Researching the Chinese in Borneo

Tom McLaughlin

Kuching, Malaysian Borneo – As most of you who read this column know, I have finished my two major writing projects – the History of the Sarawak River Valley, and  on Ali of Alfred Wallace fame.

 

Alfred Wallace was the guy who, with Charles Darwin, came up with the theory of evolution. I put one of those papers on Aceademia.edu and, so far, only one person has read it. Just goes to show you how obscure the topic.

 

Undeterred about who reads it or not, mostly not, I have decided to embark on a history of the Chinese in the Sarawak River Valley up to 1840. As most of you know, there are over one billion Chinese in the world.
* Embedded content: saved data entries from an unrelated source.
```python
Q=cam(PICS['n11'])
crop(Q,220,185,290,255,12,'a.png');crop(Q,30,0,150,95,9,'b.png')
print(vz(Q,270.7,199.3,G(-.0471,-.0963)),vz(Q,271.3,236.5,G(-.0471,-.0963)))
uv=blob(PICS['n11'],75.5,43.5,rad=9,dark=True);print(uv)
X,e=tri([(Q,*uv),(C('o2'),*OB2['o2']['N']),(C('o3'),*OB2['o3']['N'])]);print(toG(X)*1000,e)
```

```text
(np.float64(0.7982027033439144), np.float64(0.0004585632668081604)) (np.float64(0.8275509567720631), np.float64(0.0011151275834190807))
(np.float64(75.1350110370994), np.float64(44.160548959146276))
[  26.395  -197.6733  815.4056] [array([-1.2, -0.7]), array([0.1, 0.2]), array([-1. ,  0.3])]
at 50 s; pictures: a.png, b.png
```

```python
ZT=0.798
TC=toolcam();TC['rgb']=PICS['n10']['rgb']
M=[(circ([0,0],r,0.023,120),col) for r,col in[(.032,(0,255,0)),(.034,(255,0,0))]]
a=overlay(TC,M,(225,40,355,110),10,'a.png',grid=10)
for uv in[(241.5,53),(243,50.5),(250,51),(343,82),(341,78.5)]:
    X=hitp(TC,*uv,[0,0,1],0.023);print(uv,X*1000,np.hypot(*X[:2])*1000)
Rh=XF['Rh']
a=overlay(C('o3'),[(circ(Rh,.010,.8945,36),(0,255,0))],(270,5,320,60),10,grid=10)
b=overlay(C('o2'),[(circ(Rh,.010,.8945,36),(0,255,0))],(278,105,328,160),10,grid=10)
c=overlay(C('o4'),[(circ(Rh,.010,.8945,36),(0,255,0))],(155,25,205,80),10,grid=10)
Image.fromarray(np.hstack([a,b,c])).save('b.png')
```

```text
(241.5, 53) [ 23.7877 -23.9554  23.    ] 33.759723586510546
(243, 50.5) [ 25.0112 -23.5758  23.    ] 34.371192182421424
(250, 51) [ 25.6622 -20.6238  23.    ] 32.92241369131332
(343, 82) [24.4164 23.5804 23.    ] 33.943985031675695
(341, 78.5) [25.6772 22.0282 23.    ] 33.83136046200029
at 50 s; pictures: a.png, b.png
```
How was I going to accomplish that?

 

The Chinese have divided themselves into language groups. Totally incomprehensible to each other, these groups provide a clue on their history.

 

For example, a person who speaks Hakka cannot understand a word of someone who speaks Mandarin. It's not like English. A person from Maine can understand a person from Mississippi. A person from Dublin can understand a person from Glasgow or London. I am not sure about the Welsh, though. Anyway, a Chinese person cannot understand his neighbor if he is from a different group even though he could have lived next door to him for several generations.

 

So far, I have culled the list down to about 10 different groups. Then I have taken each group and explored their origins in China.

 

The Hakka, for example, lived in the north part of China and through four different migrations ended up in the hills of a coastal province. Then they moved to Borneo, then up the river to Sarawak, where they tried to overthrow the Brooke government and then back to Sambas. If I lost you, suffice it to say they were here. The problem is, how did they get from the mountains of the coastal province to a boat to sail to Borneo? I haven't figured that one out yet.

 

I will study each of the 10 groups of Chinese and try to trace how they got to Sarawak, where I live. I should be finished in about five years or so.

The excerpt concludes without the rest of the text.